Zoru Başarmak
Adımlarını sağlamca yönlendirenin, yolunu aydınlık olarak belirleyenin Allah Teâlâ olduğunun bilincinde olan bir inanmış kalp, Allah'a bağlanmış bir kalptir. Allah'ın varlığı, otoriter ve egemenliği hakkında şuur düzeyinde asla yanılgıya düşmez bir kalptir. Böyle bir bilinç taşıyarak Allah'ın yolunu takip eden bir kalple, söyler misiniz, hiç tereddüt geçirme veya sapma bir arada olabilir mi?
Yoldaki engeller ne kadar zor ve aşılmaz olursa olsun, bu yolda pusu kuran zorbalar ne kadar güçlü olursa olsun durum değişmeyecektir. Biz Nuh gibi, İbrahim gibi, Musa gibi, Zekeriya, Yahya ve İsa gibi peygamberlerin -salât ve selâm üzerlerine olsun- verdikleri mücadele ve edilen tehditlere nasıl cevap verdiklerini oluşlarını okuya geliyoruz Kur’an-ı Kerîm’mde…

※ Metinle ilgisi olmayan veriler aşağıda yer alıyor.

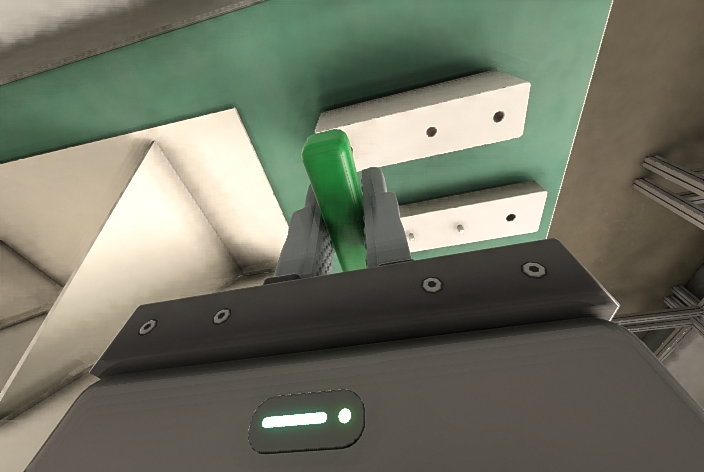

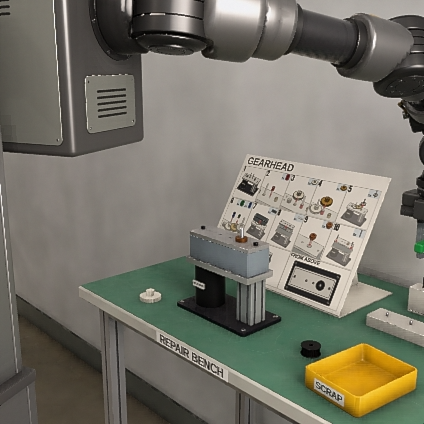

Kalp böylesine bir inanç ve bilinçle sağlam olduktan sonra, evet böyle bir durumda yeryüzünü parsellemiş tağutların savurdukları tehditlere aldırış bile etmez. Herhangi bir saptırma girişimine eğilim göstermesi ya da tehdide boyun eğmesi asla düşünülemez. O, yeryüzünün tağutlarına ve iktidarlarına,büyüklük taslama ve şımarma aracı olarak sahip oldukları güç ve kuvvete de küçümser bir gözle bakmaktadır.
Bu şekilde Allah'a bağlanmış bir kalbi ne korkutabilir ki? Şu zavallı kullar onu nasıl korkutabilirler?
Ve ey zamanın zorluğundan şikayet eden nefsim ve kardeşlerim, bizim zamanımız hangi Peygamberin zamanından daha zor bulunmaktadır ki? Ankebut suresi başında herkesi imtihan edeceğini söyleyen Allah Teâlâ, acaba bizim için bu kanununu değiştirir diye mi bakliyoruz? Eğer öyleyse, sorun burada demektir. Sorun bizim kalbimizde. Kalbimizdeki imanda…
Allah Teâlâ bizi Müslüman kıldığına göre, bu nimetin büyüklüğünün farkına varmalıyız önce. Bunun farkına varmak, her musibetle sınavı kolay gösterir. Öyleyse varsın zor zamanlarda ve zor şartlarda sınava sürülmüş olalım; imana teşekkür adına kesinlikle sabredeceğiz, dayanacak ve direneceğiz, görevimizi bırakmayacağız, zaaf göstermeyeceğiz, sarsılmayacağız, davamızın gerçekliğinden kuşku duymayacağız, birbirimizle yersiz çekişmelere de girmeden elimizden geleni yapmaktan geri durmayacağız, yolumuzdan sapmayacağız.
“Biz böyle yapacağız ama, bakalım arkadan gelenlerimiz olacak mı?”
Bu nasıl bir düşünce böyle? Böyle düşünmekle davamızın hak olduğu inancı asla bağdaşmaz. Allah Teâlâ’ya tevekkül ve itimatla, tefviz-i ümur ile bu vesveseler asla bir arada olmaz. Eğer oluyorsa, sorun burada. Burada bizim kalbimizde…
Hem arkaya niye bakıyorsun ki? Yolun haksa devam edeceksin. Başkası gelir gelmez, o onların sınavı. Onu senden sormazlar ki?